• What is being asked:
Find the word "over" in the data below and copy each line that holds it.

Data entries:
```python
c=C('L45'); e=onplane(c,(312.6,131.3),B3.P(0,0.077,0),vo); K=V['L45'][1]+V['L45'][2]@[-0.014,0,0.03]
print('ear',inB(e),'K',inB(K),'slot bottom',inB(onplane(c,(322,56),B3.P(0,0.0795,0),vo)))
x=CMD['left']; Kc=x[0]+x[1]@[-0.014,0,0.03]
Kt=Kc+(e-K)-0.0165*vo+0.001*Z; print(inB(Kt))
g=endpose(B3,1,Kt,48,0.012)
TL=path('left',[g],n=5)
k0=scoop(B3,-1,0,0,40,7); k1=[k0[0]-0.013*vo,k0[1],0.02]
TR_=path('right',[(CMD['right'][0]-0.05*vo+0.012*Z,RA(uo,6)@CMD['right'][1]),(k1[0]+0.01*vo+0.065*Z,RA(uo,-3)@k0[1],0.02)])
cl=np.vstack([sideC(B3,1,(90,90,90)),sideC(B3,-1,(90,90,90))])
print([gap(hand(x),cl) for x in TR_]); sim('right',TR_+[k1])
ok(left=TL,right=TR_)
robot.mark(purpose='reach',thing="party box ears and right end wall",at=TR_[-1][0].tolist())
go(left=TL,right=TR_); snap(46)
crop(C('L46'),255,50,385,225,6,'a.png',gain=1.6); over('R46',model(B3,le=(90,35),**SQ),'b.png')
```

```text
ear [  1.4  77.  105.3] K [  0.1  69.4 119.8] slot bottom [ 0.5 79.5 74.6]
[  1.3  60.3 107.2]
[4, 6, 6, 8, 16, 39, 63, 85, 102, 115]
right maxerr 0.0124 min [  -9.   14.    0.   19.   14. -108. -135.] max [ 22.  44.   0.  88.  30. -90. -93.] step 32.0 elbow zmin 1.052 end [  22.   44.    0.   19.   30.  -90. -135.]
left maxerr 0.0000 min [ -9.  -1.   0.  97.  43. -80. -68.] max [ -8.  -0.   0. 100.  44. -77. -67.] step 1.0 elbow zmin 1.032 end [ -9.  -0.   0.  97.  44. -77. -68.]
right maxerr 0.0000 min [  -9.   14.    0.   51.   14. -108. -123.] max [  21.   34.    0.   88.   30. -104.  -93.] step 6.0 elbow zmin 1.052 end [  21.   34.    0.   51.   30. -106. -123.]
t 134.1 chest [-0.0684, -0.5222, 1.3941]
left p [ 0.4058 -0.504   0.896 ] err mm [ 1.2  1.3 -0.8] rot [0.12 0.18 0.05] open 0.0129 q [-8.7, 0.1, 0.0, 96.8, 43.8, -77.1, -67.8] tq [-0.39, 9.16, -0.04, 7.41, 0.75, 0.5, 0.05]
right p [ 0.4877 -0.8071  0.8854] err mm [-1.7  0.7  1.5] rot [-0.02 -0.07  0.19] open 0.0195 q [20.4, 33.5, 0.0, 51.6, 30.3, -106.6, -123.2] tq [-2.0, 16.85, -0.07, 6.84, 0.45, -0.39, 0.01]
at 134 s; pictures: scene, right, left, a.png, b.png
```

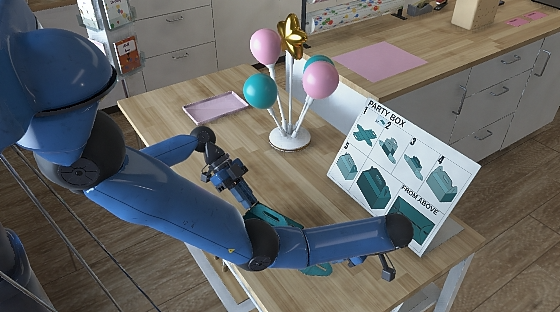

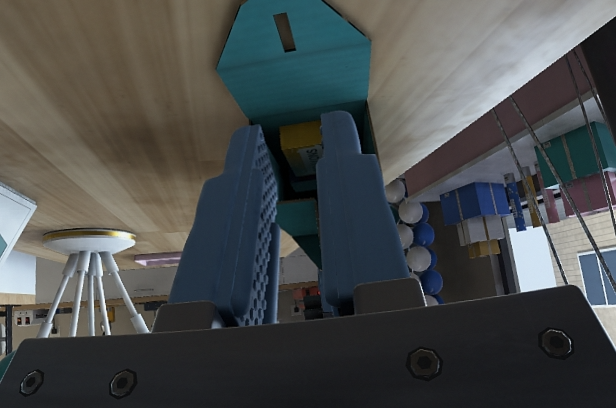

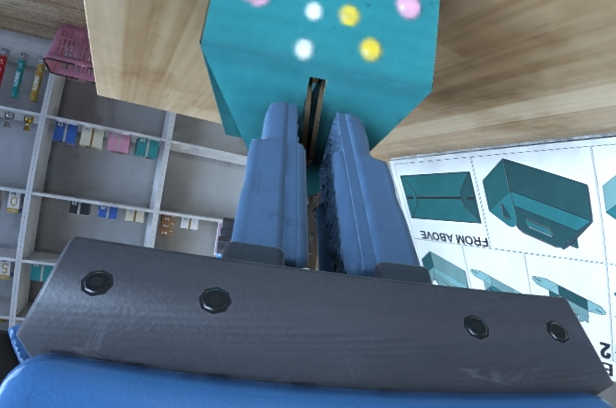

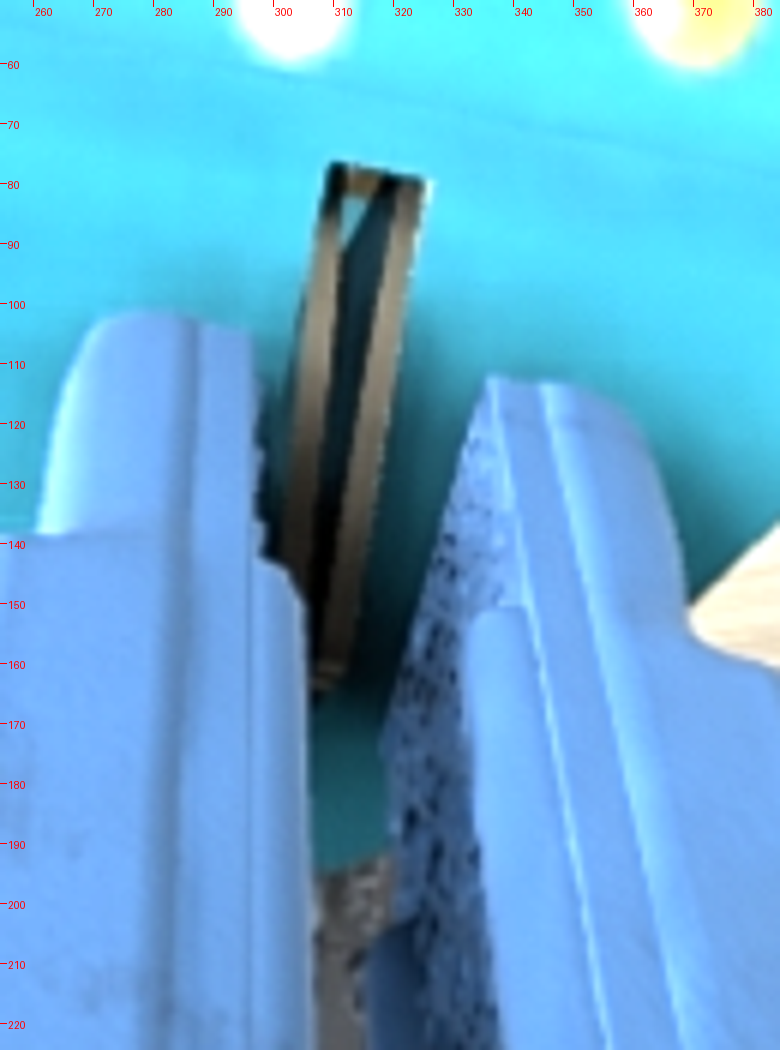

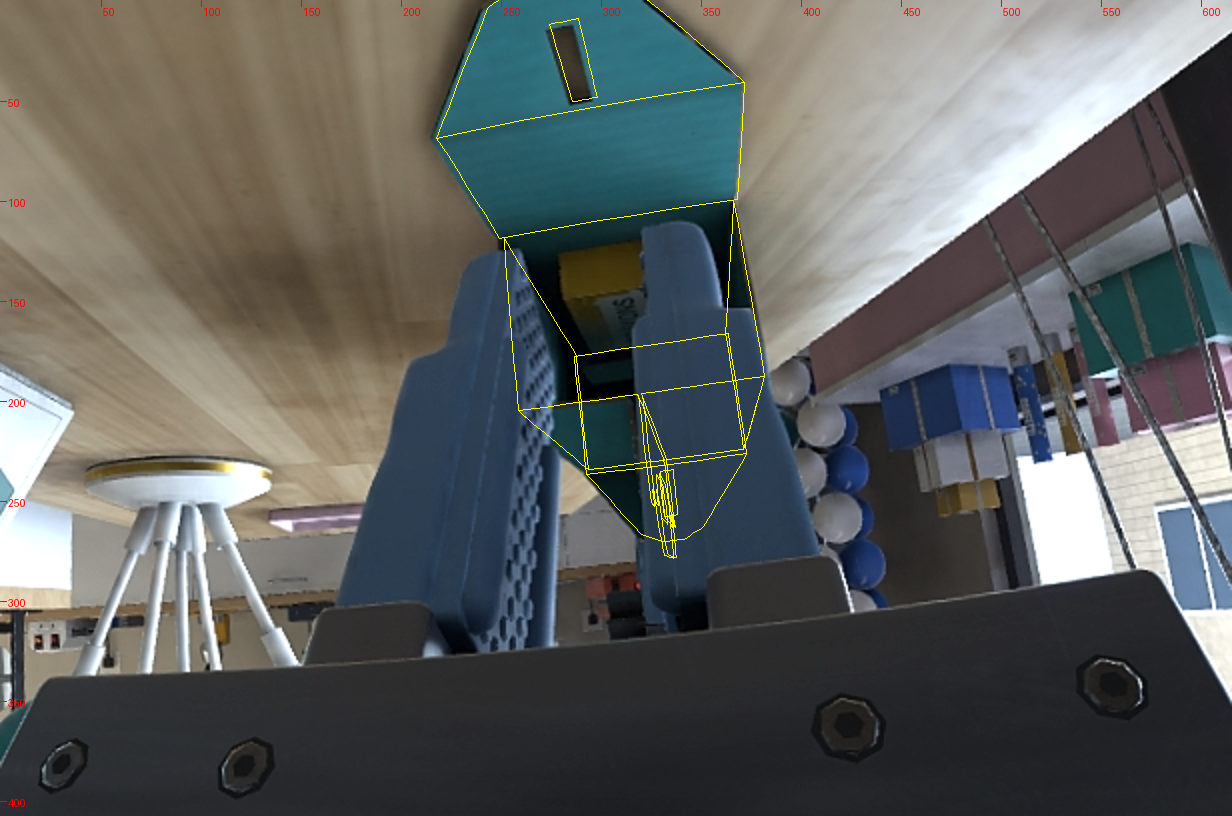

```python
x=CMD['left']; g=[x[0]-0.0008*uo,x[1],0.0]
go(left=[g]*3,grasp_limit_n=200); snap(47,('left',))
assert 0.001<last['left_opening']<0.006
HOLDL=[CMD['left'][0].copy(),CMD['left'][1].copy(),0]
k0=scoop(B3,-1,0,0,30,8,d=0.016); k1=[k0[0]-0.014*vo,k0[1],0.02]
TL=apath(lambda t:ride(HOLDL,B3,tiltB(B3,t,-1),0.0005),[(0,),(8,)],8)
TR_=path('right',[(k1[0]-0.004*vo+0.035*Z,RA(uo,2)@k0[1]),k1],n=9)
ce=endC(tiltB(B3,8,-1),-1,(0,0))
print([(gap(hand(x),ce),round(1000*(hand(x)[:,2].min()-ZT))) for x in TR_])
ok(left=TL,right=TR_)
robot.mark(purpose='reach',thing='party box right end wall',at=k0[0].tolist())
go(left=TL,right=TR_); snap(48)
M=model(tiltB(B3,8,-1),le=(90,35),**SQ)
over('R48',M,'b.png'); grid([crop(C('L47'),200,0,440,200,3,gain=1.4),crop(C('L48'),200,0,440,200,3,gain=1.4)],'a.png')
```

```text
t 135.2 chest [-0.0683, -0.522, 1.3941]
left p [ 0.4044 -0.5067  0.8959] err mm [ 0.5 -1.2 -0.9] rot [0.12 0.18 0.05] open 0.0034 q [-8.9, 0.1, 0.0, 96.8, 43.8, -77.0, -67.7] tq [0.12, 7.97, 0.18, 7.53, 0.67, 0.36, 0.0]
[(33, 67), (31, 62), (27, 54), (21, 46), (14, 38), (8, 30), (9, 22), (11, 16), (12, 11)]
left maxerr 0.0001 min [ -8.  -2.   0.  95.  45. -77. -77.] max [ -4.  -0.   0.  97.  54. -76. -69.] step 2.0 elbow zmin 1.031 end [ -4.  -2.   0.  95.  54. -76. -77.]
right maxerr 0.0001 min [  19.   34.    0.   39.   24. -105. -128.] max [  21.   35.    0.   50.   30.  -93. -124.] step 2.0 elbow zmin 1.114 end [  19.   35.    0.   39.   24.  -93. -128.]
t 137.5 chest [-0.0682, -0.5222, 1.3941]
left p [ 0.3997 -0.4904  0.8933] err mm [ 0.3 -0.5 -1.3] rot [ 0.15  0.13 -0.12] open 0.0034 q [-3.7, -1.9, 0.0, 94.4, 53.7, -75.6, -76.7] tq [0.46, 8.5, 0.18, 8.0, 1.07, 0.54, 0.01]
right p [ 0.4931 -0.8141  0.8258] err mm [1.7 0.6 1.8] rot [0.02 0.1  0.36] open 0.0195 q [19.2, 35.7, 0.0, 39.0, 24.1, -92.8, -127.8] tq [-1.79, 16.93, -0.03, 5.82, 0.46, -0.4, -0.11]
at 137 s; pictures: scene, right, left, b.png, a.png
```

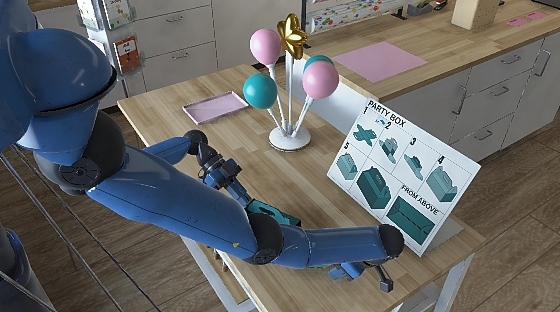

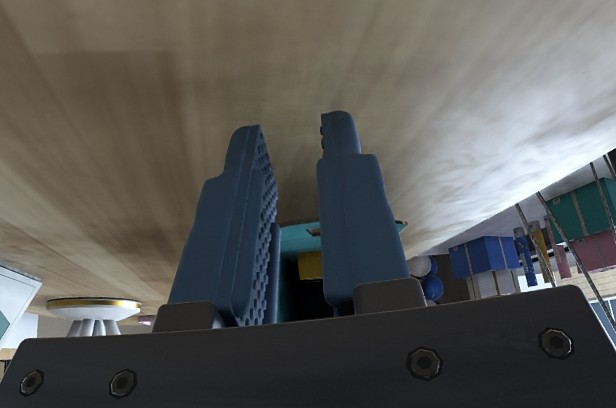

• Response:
crop(C('L46'),255,50,385,225,6,'a.png',gain=1.6); over('R46',model(B3,le=(90,35),**SQ),'b.png')
over('R48',M,'b.png'); grid([crop(C('L47'),200,0,440,200,3,gain=1.4),crop(C('L48'),200,0,440,200,3,gain=1.4)],'a.png')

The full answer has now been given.